Background: The 2017 classification of periodontal disease characterizes the disease with a multidimensional staging and grading system. The purpose of this multicenter study was to examine variations in periodontal diagnosis and classification among dental practitioners with different postgraduate educational backgrounds at the University of Maryland School of Dentistry and the Loma Linda University School of Dentistry using the 2017 classification.
Methods: This cross-sectional observational study included two cohorts: dental practitioners with periodontal backgrounds (n1 = 31) and those with other educational backgrounds (n2 = 33). The survey instrument contained three periodontal cases presented with the guidelines of the 2017 classification of periodontal disease and an open-ended questionnaire. The participants were asked to review each case and to fill out the questionnaire independently. Fisher’s exact test was conducted to examine the difference and accuracy in responses between the two cohorts. Polychoric correlations were calculated to examine the relation between the level of familiarity with the 2017 classification and the accuracy of the diagnosis and classification.
Results: The distribution of item responses was significantly different between the two cohorts regarding only one item, grading for Case 1 (p = 0.01). No significant differences in accuracy between the two cohorts were observed except for two items, grading in Case 1 (p = 0.03) and staging in Case 3 (p = 0.04). There were no significant differences in risk factor identification for each case among the two cohorts (p = 1.00, Case 1; p = 0.22, Case 2).
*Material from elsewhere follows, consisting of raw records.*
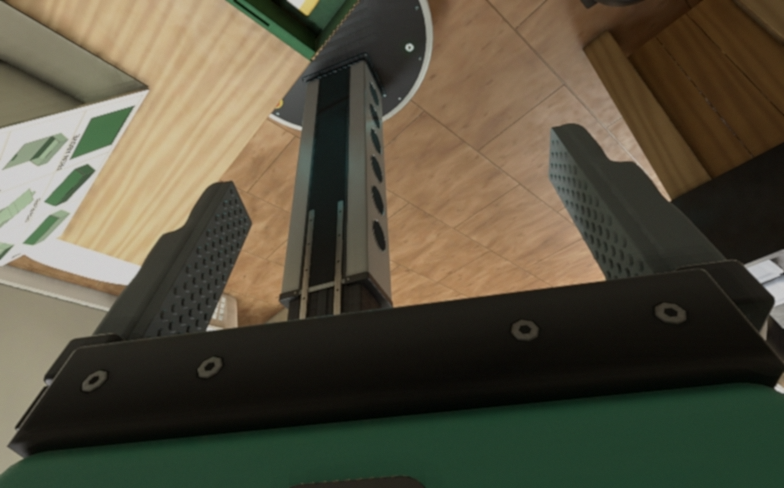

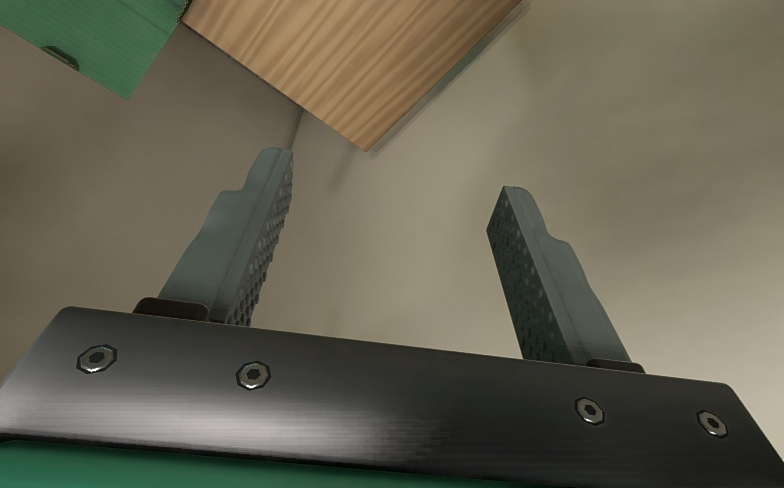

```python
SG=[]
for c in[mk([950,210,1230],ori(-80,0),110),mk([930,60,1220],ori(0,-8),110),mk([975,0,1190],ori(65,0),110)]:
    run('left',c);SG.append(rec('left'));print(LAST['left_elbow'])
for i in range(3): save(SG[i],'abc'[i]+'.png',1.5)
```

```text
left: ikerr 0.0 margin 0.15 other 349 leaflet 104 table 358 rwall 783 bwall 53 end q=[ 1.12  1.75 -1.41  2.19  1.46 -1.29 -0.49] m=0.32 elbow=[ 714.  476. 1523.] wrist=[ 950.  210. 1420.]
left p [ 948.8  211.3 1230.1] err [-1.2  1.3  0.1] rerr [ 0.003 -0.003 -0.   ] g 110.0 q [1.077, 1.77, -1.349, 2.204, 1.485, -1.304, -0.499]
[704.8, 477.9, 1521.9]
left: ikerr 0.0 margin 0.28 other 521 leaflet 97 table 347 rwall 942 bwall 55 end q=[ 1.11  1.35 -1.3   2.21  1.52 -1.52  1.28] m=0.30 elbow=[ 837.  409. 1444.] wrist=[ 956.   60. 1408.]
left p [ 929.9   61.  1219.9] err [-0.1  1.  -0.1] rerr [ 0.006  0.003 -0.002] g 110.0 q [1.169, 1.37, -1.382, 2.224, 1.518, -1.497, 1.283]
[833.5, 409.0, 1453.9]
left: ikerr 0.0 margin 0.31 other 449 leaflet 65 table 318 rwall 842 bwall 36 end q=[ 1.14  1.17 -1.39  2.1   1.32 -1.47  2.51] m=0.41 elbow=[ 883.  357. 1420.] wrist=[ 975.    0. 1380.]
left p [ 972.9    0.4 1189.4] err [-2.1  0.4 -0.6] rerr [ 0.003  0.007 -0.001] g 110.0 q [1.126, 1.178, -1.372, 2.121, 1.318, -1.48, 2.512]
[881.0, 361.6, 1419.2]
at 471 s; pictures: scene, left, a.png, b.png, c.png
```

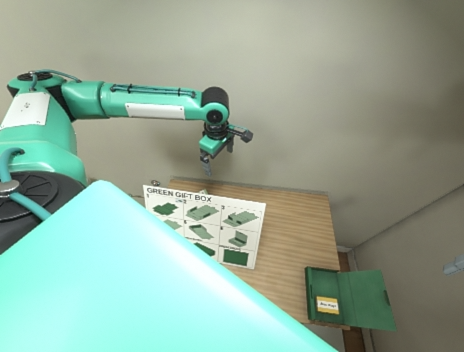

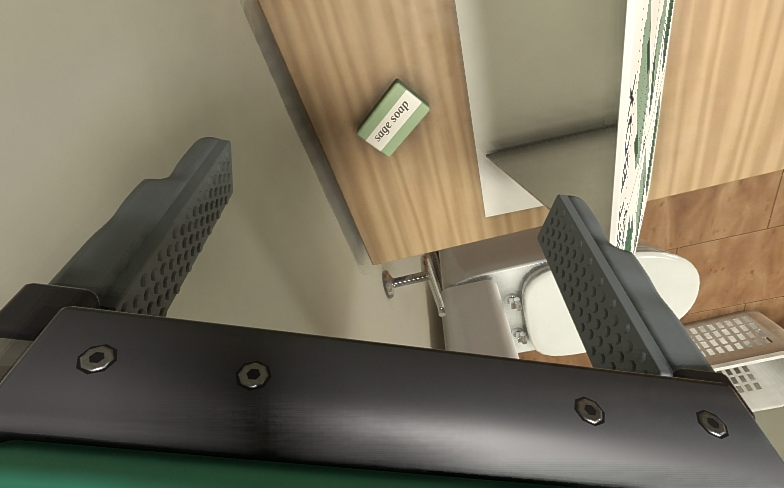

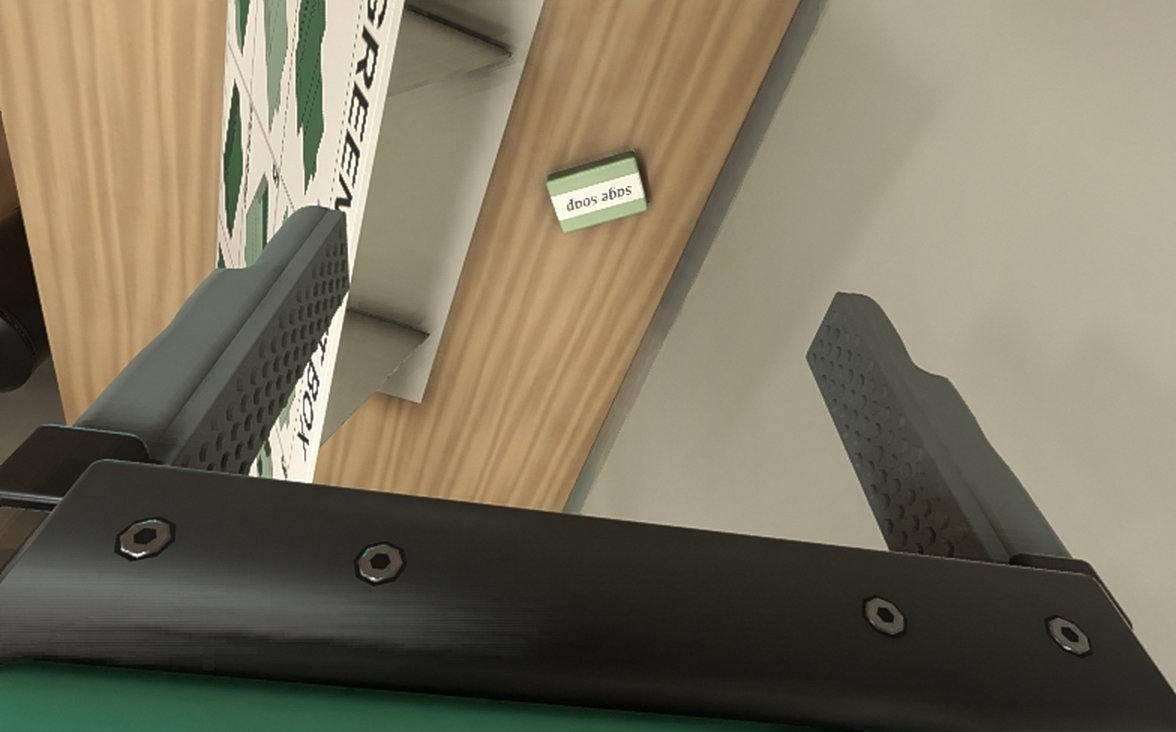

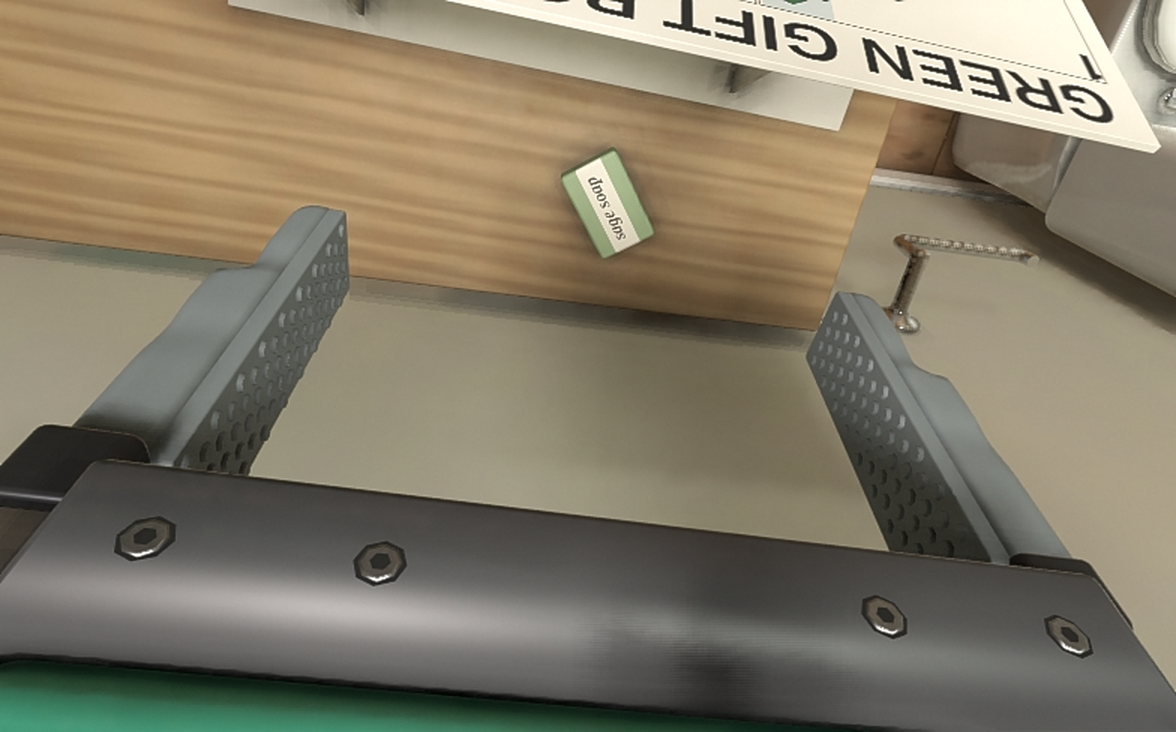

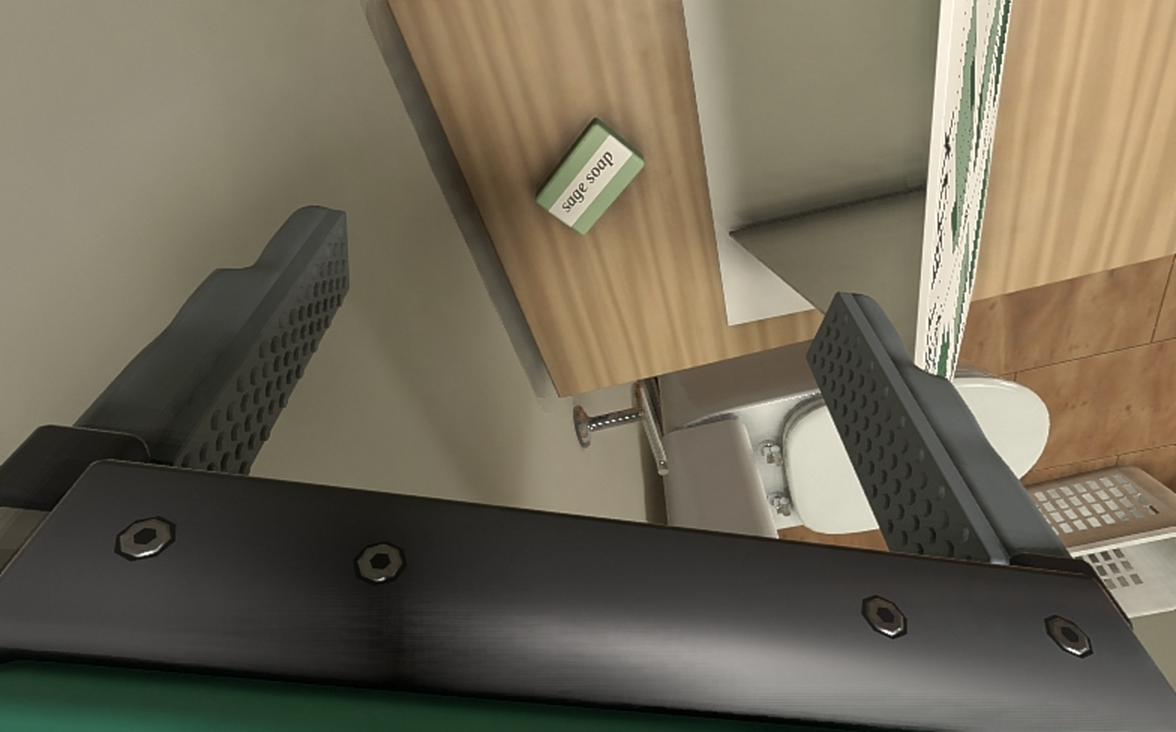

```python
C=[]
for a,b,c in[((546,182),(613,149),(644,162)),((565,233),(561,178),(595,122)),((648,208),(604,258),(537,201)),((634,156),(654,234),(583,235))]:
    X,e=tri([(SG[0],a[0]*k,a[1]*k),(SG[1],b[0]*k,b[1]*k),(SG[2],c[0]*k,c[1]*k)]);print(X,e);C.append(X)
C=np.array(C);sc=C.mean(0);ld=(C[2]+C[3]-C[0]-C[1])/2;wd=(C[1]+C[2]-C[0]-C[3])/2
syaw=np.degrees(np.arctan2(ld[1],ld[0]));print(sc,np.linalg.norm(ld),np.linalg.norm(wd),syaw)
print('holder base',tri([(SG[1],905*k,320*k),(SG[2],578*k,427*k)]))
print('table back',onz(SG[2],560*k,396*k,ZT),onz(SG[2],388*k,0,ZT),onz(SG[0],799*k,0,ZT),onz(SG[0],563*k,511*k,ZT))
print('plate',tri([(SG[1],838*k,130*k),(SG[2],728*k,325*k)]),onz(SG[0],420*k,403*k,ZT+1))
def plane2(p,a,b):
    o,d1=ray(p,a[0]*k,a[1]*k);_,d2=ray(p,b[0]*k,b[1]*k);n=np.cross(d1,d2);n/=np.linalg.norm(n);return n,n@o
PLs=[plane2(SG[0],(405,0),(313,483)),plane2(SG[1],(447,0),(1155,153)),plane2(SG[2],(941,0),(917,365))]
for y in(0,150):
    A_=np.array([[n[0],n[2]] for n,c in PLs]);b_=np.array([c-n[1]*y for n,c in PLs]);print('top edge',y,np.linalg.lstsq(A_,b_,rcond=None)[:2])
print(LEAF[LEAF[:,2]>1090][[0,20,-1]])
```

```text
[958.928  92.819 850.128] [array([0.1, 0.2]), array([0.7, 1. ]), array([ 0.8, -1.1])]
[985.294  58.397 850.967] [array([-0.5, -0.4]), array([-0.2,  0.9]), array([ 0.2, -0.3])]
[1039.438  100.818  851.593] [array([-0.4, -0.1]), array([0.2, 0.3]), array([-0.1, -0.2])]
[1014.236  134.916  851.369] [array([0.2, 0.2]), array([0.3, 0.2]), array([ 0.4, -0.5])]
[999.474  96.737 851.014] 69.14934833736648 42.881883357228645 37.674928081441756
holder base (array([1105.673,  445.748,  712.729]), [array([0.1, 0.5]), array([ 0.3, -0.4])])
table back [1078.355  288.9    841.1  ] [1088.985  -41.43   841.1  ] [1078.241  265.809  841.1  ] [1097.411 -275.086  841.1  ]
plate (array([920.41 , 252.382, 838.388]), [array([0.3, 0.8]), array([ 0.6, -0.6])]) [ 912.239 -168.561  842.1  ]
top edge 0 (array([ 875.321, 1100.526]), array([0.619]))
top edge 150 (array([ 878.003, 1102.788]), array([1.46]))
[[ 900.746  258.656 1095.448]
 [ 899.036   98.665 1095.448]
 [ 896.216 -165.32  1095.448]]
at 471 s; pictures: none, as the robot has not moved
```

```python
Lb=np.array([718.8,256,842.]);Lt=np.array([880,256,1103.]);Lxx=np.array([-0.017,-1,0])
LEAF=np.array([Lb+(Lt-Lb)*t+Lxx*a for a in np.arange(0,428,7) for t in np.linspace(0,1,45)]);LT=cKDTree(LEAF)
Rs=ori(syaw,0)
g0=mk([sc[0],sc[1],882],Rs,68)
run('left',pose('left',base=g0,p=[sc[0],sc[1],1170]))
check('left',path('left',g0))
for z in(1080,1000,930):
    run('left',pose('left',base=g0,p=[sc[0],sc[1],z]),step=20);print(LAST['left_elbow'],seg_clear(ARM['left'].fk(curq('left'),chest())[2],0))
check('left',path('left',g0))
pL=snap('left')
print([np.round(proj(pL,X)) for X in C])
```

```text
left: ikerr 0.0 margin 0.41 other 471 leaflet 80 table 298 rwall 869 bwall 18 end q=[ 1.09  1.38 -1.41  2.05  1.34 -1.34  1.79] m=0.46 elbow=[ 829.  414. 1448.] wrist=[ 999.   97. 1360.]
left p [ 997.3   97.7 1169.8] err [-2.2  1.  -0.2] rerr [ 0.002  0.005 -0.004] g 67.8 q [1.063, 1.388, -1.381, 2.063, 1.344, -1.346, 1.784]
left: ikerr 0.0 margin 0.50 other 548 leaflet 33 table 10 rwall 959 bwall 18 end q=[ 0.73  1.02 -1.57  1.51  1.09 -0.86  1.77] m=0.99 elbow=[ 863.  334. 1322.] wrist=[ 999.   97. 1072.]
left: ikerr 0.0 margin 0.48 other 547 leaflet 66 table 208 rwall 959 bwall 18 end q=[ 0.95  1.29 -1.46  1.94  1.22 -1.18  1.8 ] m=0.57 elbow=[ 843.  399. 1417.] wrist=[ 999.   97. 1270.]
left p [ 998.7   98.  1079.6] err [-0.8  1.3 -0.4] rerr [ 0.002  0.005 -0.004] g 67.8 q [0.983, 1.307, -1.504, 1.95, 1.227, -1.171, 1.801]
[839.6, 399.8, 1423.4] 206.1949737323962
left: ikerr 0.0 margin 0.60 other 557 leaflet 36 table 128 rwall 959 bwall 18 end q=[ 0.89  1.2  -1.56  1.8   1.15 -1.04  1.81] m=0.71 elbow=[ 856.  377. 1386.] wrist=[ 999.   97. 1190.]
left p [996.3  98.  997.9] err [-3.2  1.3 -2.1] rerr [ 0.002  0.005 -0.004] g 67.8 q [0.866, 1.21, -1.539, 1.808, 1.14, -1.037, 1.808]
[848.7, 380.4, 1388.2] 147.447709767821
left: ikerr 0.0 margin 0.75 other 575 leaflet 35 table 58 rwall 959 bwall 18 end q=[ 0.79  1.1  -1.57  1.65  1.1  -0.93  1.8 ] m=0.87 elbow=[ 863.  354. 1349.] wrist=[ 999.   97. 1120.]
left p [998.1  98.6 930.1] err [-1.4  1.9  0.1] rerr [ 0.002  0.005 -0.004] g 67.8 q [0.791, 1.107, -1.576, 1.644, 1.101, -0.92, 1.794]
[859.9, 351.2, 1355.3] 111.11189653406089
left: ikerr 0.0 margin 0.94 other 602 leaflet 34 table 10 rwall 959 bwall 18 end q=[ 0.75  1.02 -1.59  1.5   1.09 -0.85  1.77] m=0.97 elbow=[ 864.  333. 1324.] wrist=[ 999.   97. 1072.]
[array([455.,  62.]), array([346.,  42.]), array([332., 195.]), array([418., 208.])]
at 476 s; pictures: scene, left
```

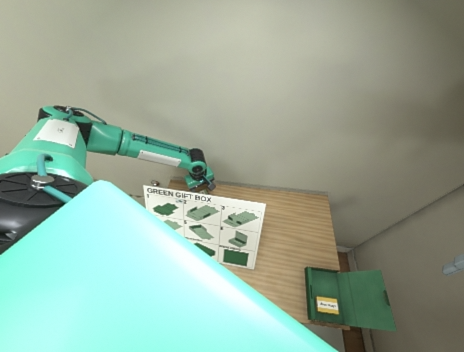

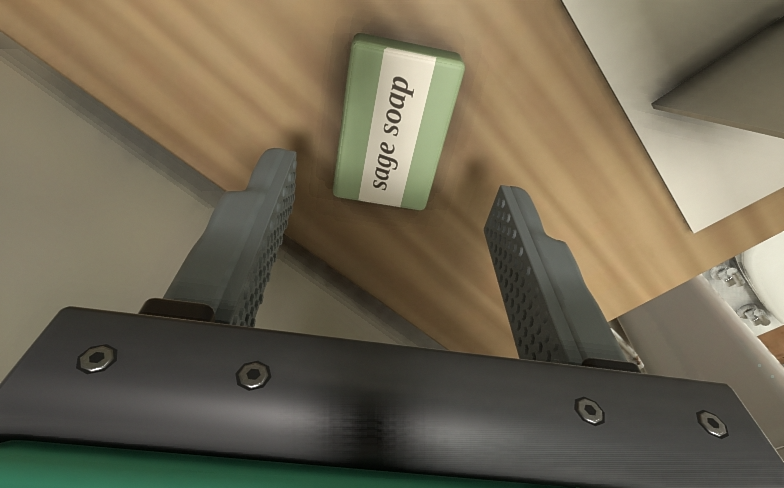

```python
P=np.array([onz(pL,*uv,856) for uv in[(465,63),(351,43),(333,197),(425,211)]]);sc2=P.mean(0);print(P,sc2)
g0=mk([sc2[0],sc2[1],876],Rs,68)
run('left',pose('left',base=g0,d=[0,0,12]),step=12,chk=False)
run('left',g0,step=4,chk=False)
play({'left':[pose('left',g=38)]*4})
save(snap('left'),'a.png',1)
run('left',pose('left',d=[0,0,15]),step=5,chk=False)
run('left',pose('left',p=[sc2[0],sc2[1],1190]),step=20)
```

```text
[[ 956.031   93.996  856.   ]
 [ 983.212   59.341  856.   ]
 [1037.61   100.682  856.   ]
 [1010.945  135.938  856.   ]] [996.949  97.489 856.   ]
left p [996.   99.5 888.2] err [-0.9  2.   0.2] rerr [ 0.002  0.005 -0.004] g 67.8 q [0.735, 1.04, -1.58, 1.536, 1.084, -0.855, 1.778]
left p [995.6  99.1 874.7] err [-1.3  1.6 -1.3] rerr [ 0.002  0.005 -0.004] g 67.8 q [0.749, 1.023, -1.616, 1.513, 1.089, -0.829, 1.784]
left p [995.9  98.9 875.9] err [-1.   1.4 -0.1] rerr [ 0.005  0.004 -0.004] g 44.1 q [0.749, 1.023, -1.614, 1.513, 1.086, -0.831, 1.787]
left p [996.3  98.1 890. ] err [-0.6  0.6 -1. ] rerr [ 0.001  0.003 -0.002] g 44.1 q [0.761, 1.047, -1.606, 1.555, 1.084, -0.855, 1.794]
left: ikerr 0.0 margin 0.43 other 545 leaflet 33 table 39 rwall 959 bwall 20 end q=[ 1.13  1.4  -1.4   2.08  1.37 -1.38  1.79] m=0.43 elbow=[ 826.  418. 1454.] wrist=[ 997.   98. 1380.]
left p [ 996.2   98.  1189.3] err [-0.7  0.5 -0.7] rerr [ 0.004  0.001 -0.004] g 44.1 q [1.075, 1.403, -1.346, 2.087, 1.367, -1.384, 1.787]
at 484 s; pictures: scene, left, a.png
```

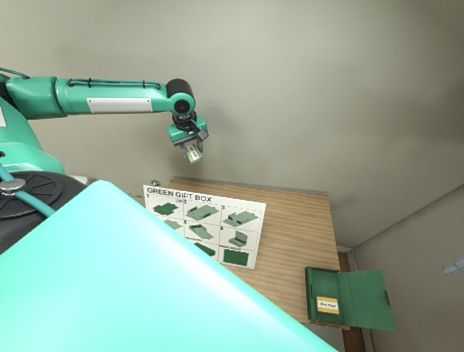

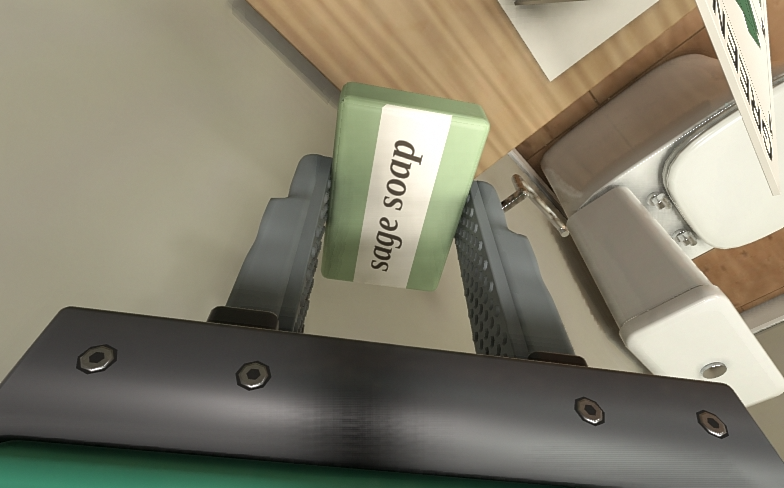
Staging in Case 3 (ṕ = 0.52) and risk factor identification in Case 2 (ṕ = 0.32) were significantly correlated with familiarity with the 2017 classification.
Conclusion: A fair level of agreement in periodontal diagnosis and classification was observed among dental practitioners with different educational backgrounds when the 2017 classification was used. The periodontal cohort showed better agreement levels and partially better accuracy. Risk factor identification for periodontal disease was difficult regardless of the educational background.